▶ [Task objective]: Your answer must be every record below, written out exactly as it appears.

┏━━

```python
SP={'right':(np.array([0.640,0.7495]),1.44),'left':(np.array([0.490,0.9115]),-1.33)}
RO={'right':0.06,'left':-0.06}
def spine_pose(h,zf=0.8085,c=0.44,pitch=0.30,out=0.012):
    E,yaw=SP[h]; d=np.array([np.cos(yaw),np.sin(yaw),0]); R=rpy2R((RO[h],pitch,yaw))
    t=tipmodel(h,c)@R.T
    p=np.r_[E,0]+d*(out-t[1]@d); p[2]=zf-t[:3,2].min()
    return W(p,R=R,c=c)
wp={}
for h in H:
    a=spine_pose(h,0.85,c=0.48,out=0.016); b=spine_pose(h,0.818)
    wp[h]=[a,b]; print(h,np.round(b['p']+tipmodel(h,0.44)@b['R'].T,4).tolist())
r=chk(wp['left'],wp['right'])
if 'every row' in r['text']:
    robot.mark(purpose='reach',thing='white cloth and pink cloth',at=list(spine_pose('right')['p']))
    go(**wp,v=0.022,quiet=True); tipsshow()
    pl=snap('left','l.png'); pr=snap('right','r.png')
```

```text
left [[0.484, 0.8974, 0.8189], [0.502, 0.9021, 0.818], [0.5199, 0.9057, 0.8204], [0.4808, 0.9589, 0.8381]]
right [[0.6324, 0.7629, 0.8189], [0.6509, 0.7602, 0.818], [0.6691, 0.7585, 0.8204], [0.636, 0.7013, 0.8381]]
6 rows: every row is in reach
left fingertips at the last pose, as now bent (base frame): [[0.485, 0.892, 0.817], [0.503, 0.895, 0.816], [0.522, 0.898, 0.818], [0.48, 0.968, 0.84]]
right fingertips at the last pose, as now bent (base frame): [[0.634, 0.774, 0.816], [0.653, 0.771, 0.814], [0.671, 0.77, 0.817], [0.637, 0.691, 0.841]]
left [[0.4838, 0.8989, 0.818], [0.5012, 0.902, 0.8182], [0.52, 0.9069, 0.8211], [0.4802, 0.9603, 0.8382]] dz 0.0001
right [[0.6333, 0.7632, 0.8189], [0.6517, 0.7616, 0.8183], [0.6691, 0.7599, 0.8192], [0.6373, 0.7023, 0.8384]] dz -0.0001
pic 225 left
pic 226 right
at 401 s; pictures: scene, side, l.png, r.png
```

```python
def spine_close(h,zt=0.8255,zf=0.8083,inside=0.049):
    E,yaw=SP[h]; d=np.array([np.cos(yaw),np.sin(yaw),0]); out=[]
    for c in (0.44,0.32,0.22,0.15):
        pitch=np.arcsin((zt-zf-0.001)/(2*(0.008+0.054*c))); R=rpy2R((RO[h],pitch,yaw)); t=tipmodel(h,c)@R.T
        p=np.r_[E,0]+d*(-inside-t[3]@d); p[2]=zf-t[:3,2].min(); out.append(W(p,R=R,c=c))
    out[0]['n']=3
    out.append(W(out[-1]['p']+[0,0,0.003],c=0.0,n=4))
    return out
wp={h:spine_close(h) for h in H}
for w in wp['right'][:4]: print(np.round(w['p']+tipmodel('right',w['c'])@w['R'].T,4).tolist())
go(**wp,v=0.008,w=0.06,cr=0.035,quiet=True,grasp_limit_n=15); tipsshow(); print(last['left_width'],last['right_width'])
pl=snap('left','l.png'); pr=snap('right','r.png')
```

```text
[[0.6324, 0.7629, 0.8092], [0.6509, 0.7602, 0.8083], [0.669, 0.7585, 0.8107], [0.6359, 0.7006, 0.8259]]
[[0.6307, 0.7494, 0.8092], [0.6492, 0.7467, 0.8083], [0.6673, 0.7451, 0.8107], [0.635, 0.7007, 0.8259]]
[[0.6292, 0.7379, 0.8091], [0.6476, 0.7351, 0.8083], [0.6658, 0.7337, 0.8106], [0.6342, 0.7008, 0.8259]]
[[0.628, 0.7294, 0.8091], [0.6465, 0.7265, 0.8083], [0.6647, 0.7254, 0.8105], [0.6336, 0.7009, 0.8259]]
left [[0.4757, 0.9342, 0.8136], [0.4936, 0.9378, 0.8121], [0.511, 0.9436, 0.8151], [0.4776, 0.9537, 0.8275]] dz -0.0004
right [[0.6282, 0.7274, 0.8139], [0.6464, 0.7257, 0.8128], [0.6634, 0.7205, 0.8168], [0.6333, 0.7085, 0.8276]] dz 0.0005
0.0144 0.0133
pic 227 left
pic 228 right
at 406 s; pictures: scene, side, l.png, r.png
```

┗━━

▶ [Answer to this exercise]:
```python
SP={'right':(np.array([0.640,0.7495]),1.44),'left':(np.array([0.490,0.9115]),-1.33)}
RO={'right':0.06,'left':-0.06}
def spine_pose(h,zf=0.8085,c=0.44,pitch=0.30,out=0.012):
    E,yaw=SP[h]; d=np.array([np.cos(yaw),np.sin(yaw),0]); R=rpy2R((RO[h],pitch,yaw))
    t=tipmodel(h,c)@R.T
    p=np.r_[E,0]+d*(out-t[1]@d); p[2]=zf-t[:3,2].min()
    return W(p,R=R,c=c)
wp={}
for h in H:
    a=spine_pose(h,0.85,c=0.48,out=0.016); b=spine_pose(h,0.818)
    wp[h]=[a,b]; print(h,np.round(b['p']+tipmodel(h,0.44)@b['R'].T,4).tolist())
r=chk(wp['left'],wp['right'])
if 'every row' in r['text']:
    robot.mark(purpose='reach',thing='white cloth and pink cloth',at=list(spine_pose('right')['p']))
    go(**wp,v=0.022,quiet=True); tipsshow()
    pl=snap('left','l.png'); pr=snap('right','r.png')
```

```text
left [[0.484, 0.8974, 0.8189], [0.502, 0.9021, 0.818], [0.5199, 0.9057, 0.8204], [0.4808, 0.9589, 0.8381]]
right [[0.6324, 0.7629, 0.8189], [0.6509, 0.7602, 0.818], [0.6691, 0.7585, 0.8204], [0.636, 0.7013, 0.8381]]
6 rows: every row is in reach
left fingertips at the last pose, as now bent (base frame): [[0.485, 0.892, 0.817], [0.503, 0.895, 0.816], [0.522, 0.898, 0.818], [0.48, 0.968, 0.84]]
right fingertips at the last pose, as now bent (base frame): [[0.634, 0.774, 0.816], [0.653, 0.771, 0.814], [0.671, 0.77, 0.817], [0.637, 0.691, 0.841]]
left [[0.4838, 0.8989, 0.818], [0.5012, 0.902, 0.8182], [0.52, 0.9069, 0.8211], [0.4802, 0.9603, 0.8382]] dz 0.0001
right [[0.6333, 0.7632, 0.8189], [0.6517, 0.7616, 0.8183], [0.6691, 0.7599, 0.8192], [0.6373, 0.7023, 0.8384]] dz -0.0001
pic 225 left
pic 226 right
at 401 s; pictures: scene, side, l.png, r.png
```

```python
def spine_close(h,zt=0.8255,zf=0.8083,inside=0.049):
    E,yaw=SP[h]; d=np.array([np.cos(yaw),np.sin(yaw),0]); out=[]
    for c in (0.44,0.32,0.22,0.15):
        pitch=np.arcsin((zt-zf-0.001)/(2*(0.008+0.054*c))); R=rpy2R((RO[h],pitch,yaw)); t=tipmodel(h,c)@R.T
        p=np.r_[E,0]+d*(-inside-t[3]@d); p[2]=zf-t[:3,2].min(); out.append(W(p,R=R,c=c))
    out[0]['n']=3
    out.append(W(out[-1]['p']+[0,0,0.003],c=0.0,n=4))
    return out
wp={h:spine_close(h) for h in H}
for w in wp['right'][:4]: print(np.round(w['p']+tipmodel('right',w['c'])@w['R'].T,4).tolist())
go(**wp,v=0.008,w=0.06,cr=0.035,quiet=True,grasp_limit_n=15); tipsshow(); print(last['left_width'],last['right_width'])
pl=snap('left','l.png'); pr=snap('right','r.png')
```

```text
[[0.6324, 0.7629, 0.8092], [0.6509, 0.7602, 0.8083], [0.669, 0.7585, 0.8107], [0.6359, 0.7006, 0.8259]]
[[0.6307, 0.7494, 0.8092], [0.6492, 0.7467, 0.8083], [0.6673, 0.7451, 0.8107], [0.635, 0.7007, 0.8259]]
[[0.6292, 0.7379, 0.8091], [0.6476, 0.7351, 0.8083], [0.6658, 0.7337, 0.8106], [0.6342, 0.7008, 0.8259]]
[[0.628, 0.7294, 0.8091], [0.6465, 0.7265, 0.8083], [0.6647, 0.7254, 0.8105], [0.6336, 0.7009, 0.8259]]
left [[0.4757, 0.9342, 0.8136], [0.4936, 0.9378, 0.8121], [0.511, 0.9436, 0.8151], [0.4776, 0.9537, 0.8275]] dz -0.0004
right [[0.6282, 0.7274, 0.8139], [0.6464, 0.7257, 0.8128], [0.6634, 0.7205, 0.8168], [0.6333, 0.7085, 0.8276]] dz 0.0005
0.0144 0.0133
pic 227 left
pic 228 right
at 406 s; pictures: scene, side, l.png, r.png
```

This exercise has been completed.